What Are Advertising Costs?
Expenses associated with promoting a brand, product, or service constitute advertising costs in financial accounting. Ads in print and online media, broadcasts, radios, and direct mail advertisements are all covered.
Understanding Advertising Costs
On a company’s income statement, advertising costs will typically be classified as sales, general, and administrative expenses (SG&A). Sometimes these costs are recorded on the balance sheet as a prepaid expense and then moved to the income statement when sales are generated directly related to those costs.
An organization must believe that specific advertising expenses are tied to future sales before it can record those expenses as assets. These advertising expenses are moved from the balance sheet (prepaid expenses) to the income statement (SG&A) as sales are made.
A business owner is usually not surprised by advertising costs. Advertising costs are often budgeted for by many businesses. As noted by the Small Business Administration, most companies set their marketing budgets based on revenue.
The average small business owner spends just 1% of their revenue on advertising. In 2020, advertising expenditures for manufacturers and wholesalers will be closer to 0.7% of annual revenues.
There is no guarantee that a business will get a return on investment with advertising just by spending the money. Therefore, business owners need to spend their advertising budgets where the audience is likely to consist of potential customers. Depending on the media outlet, some offer a discount of 40%–50% for advertising in slots that have been left open due to cancellations.

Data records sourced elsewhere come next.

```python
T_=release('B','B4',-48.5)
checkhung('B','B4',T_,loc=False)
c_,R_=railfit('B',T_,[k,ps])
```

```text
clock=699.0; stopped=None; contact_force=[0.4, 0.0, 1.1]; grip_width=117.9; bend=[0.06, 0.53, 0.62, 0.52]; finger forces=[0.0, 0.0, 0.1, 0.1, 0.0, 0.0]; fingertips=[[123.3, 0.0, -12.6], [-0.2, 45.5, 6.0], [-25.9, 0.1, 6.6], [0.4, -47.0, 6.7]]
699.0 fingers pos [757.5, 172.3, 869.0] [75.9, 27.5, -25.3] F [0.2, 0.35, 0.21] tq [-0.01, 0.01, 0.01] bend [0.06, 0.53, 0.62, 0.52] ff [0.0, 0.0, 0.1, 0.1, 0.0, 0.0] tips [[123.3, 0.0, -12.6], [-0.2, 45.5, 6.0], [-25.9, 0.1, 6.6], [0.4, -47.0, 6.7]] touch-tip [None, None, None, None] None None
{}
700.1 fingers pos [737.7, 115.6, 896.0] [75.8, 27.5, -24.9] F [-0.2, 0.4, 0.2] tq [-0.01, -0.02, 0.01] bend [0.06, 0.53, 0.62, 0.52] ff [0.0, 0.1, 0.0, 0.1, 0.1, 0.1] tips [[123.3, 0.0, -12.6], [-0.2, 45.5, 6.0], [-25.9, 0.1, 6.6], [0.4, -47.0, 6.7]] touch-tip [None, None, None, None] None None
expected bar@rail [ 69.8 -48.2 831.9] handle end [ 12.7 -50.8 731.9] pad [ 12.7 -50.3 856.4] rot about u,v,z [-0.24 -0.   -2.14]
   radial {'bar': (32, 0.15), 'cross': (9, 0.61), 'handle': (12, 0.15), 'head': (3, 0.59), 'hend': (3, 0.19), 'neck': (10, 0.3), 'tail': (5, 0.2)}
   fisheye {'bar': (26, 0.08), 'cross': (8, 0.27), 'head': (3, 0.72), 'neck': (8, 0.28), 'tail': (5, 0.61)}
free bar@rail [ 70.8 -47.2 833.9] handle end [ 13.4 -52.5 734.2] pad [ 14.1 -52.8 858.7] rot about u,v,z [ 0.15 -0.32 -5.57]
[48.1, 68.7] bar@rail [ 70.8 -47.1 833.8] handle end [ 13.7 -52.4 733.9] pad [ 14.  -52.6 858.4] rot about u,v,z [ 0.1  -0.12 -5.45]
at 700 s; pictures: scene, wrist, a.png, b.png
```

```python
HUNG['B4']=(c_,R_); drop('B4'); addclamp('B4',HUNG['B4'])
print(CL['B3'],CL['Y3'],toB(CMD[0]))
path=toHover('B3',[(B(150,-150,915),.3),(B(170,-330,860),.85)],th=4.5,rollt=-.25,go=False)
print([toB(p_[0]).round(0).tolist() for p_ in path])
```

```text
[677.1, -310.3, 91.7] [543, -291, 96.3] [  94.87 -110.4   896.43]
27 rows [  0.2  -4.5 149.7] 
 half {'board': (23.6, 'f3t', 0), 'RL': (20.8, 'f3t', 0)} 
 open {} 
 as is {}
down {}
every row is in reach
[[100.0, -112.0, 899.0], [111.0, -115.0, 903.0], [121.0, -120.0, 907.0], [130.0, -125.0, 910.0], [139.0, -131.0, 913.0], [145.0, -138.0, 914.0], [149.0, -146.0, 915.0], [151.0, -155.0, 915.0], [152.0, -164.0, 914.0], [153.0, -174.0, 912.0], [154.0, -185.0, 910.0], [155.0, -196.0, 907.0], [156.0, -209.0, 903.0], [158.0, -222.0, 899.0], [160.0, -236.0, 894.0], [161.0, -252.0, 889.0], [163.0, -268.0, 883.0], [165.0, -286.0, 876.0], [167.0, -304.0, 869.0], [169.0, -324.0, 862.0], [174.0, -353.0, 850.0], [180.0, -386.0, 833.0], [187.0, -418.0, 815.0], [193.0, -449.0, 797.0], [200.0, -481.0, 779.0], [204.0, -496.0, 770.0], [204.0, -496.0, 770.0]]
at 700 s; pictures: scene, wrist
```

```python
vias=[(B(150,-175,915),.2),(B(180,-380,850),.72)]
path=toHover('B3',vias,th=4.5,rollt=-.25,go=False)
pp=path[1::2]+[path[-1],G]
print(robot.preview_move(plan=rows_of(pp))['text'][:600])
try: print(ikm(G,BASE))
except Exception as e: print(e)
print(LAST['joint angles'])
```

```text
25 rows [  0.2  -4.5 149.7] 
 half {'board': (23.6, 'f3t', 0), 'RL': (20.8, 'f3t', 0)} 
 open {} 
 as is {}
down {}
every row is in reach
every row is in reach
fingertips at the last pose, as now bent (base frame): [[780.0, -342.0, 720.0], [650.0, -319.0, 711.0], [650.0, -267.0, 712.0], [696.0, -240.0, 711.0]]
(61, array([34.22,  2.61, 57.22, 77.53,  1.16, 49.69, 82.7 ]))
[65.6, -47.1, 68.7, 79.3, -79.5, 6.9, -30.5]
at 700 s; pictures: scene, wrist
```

A business must maximize the ROI of its advertising costs, regardless of how much it spends on advertising. Advertising opportunities abound, so it can be hard to choose from them all. Creating a program around business goals is your best bet.
Example of Advertising Costs
In the case of a direct mail campaign, for example, if a company knows future sales are due to that campaign, it will record the cost of the campaign on its balance sheet as an asset, a prepaid expense. Over time, as the campaign is successful, the direct mail expenses will move from the prepaid expense category to the advertising category.
In order to demonstrate the impact of those advertising expenses on sales, the company must be able to demonstrate direct links between them. This may be done by using historical data. It means, for example, that if the company knows it received 100,000 responses when it sent out 1 million pieces of direct mail in the past, it may apply this ratio to future direct mail sales.
Why do companies spend money on advertising?
The purpose of advertising is to increase sales of a company by increasing brand awareness and informing customers of new products. Research shows that advertising has a positive effect on revenue.
How much should a company spend on advertising costs?
The advertising budget of a company should maximize the return on advertising dollars. Budgets should be created with a message that will resonate with target audiences.
Advertising cost efficiency can be measured in a number of ways. Ad-to-sales ratios, for instance, are calculated by dividing advertising costs by overall sales for a given period.